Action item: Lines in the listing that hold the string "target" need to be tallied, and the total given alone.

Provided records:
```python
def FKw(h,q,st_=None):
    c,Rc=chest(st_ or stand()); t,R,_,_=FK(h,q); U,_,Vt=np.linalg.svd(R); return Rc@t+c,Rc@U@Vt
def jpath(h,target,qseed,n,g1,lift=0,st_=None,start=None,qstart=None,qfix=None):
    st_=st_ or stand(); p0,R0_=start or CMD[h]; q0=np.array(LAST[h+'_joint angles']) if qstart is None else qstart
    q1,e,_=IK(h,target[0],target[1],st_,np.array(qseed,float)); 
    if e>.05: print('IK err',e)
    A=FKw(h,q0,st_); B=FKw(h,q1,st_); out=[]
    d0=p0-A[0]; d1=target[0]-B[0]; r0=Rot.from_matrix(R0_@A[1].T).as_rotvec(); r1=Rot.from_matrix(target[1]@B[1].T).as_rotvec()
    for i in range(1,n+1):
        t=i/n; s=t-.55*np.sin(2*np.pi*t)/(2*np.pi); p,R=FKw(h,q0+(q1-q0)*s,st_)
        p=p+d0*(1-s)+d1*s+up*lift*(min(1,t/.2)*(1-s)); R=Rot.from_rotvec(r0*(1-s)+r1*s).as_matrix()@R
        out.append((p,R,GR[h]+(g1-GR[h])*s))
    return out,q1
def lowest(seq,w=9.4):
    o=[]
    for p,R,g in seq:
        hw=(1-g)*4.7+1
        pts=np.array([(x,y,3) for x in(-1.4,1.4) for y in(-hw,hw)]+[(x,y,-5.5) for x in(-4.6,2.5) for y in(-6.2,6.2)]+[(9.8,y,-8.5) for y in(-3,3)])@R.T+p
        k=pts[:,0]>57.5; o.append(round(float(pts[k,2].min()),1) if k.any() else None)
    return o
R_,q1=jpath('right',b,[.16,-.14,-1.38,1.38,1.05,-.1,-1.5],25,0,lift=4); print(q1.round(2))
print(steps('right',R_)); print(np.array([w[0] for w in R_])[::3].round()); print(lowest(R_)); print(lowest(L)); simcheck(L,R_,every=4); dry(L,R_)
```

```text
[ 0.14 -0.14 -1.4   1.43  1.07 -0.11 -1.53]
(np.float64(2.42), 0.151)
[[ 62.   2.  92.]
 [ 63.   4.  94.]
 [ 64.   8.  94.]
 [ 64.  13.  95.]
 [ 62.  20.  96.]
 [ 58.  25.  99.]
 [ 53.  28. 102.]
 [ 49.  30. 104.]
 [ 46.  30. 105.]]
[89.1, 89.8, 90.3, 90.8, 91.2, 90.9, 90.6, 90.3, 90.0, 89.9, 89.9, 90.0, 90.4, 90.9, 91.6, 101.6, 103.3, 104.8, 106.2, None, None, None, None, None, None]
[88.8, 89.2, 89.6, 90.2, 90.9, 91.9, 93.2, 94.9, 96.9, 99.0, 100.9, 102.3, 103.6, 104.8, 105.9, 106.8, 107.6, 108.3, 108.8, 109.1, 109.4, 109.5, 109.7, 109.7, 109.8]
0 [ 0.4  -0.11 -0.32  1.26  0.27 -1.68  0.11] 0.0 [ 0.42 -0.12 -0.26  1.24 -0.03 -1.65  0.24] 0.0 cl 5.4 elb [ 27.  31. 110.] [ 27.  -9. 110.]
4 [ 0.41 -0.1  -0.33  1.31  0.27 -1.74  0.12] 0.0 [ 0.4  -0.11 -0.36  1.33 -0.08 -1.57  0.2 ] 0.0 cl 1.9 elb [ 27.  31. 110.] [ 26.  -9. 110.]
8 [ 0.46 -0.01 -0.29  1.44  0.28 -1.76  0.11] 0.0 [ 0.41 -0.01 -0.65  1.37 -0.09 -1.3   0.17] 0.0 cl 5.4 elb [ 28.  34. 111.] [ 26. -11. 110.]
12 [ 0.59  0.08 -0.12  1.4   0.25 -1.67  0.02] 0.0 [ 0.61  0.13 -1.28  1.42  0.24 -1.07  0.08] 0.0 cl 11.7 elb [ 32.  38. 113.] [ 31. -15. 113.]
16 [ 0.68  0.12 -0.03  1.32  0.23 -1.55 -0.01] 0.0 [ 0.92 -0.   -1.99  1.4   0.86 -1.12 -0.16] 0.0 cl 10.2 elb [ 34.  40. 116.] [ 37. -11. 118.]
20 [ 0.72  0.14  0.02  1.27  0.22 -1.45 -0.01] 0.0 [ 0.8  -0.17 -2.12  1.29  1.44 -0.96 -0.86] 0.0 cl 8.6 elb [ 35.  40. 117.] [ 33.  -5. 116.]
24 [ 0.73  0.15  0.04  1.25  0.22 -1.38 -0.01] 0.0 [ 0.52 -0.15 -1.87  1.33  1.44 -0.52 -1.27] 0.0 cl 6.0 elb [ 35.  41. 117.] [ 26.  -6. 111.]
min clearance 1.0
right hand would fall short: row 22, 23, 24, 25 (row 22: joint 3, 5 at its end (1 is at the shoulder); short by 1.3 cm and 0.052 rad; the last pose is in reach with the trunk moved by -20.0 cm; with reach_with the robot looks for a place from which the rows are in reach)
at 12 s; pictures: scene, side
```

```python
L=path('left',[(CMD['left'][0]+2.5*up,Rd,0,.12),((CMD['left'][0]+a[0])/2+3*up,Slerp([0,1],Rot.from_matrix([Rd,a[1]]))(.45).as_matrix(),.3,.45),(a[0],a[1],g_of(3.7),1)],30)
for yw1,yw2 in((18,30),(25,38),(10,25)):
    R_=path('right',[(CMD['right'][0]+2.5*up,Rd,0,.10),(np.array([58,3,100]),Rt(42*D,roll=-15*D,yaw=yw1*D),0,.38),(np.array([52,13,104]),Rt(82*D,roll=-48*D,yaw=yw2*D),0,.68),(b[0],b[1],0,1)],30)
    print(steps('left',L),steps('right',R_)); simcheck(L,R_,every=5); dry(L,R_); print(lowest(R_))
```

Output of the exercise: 3